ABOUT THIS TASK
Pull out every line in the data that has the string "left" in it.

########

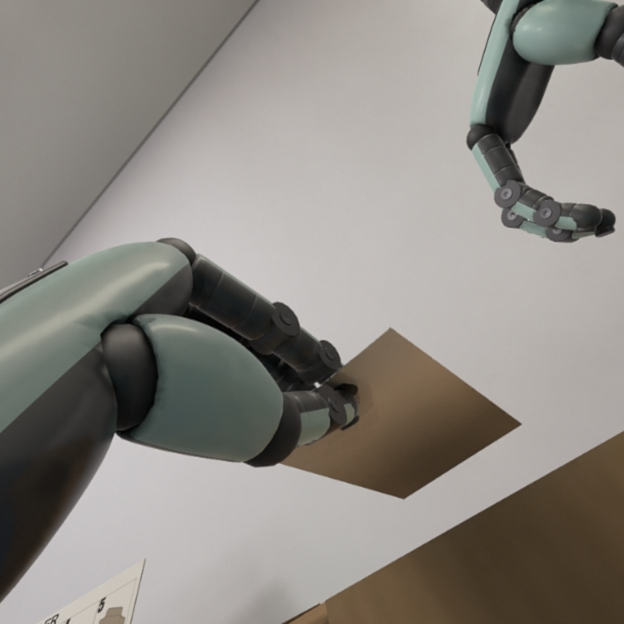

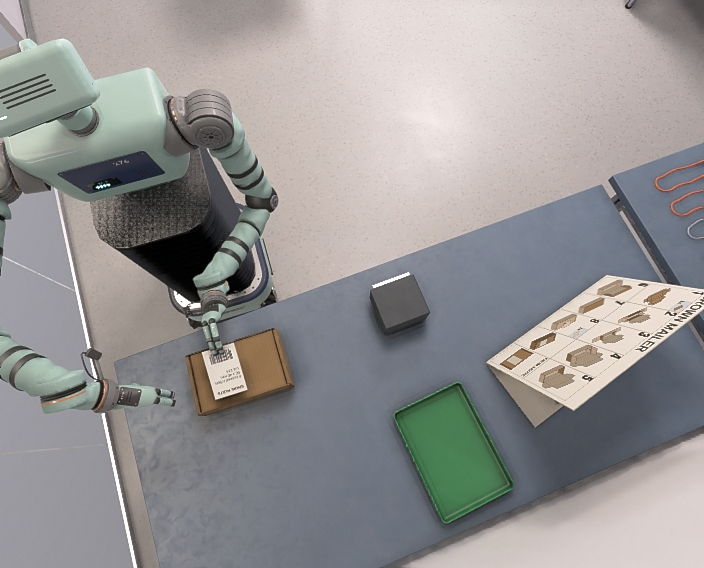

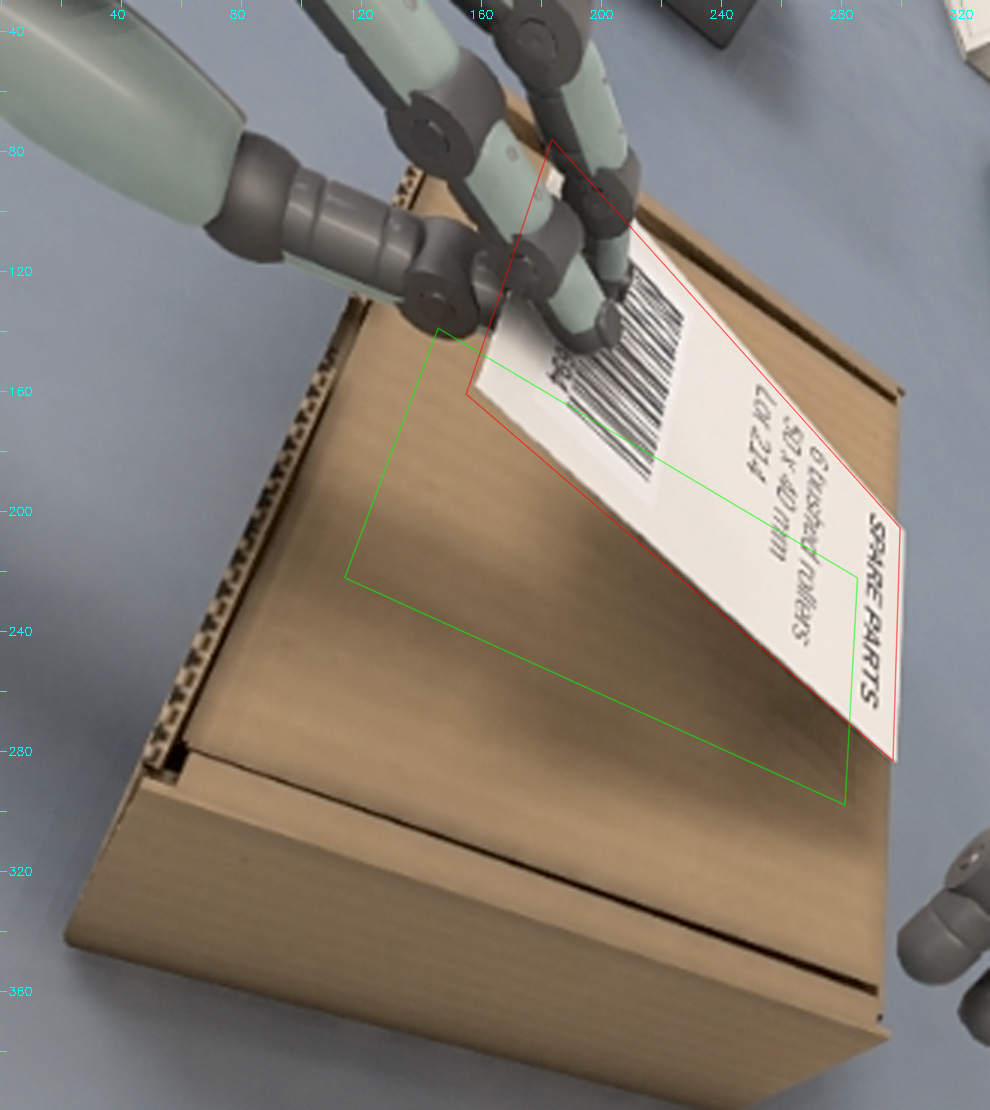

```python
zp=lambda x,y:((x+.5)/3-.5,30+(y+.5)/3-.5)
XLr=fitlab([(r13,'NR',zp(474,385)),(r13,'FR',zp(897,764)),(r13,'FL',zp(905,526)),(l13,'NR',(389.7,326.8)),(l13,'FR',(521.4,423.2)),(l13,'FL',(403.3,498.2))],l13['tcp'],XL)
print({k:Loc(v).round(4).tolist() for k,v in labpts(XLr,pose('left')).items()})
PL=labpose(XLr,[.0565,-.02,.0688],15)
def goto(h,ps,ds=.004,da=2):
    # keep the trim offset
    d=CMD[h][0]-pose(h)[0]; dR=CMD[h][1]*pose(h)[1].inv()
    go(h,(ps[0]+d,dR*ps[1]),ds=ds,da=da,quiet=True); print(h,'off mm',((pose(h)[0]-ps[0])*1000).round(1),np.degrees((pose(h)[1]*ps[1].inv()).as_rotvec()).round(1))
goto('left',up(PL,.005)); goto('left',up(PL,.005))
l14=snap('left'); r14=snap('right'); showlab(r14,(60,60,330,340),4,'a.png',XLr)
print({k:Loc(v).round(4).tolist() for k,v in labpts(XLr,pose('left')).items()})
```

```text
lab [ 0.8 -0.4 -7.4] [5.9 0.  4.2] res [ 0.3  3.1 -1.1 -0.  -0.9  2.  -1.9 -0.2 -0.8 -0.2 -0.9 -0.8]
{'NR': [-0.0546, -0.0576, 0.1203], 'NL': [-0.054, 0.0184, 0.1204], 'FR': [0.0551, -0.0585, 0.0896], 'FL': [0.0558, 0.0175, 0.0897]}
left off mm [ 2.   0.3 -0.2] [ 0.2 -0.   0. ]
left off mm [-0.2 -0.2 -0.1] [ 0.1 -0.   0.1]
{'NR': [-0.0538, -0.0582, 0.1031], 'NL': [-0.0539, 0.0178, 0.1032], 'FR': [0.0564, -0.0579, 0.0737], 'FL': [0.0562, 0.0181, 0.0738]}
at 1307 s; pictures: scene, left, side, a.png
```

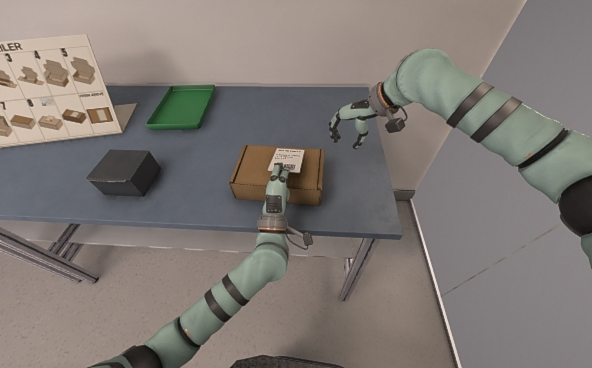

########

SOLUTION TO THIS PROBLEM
print({k:Loc(v).round(4).tolist() for k,v in labpts(XLr,pose('left')).items()})
goto('left',up(PL,.005)); goto('left',up(PL,.005))
l14=snap('left'); r14=snap('right'); showlab(r14,(60,60,330,340),4,'a.png',XLr)
print({k:Loc(v).round(4).tolist() for k,v in labpts(XLr,pose('left')).items()})
left off mm [ 2.   0.3 -0.2] [ 0.2 -0.   0. ]
left off mm [-0.2 -0.2 -0.1] [ 0.1 -0.   0.1]
at 1307 s; pictures: scene, left, side, a.png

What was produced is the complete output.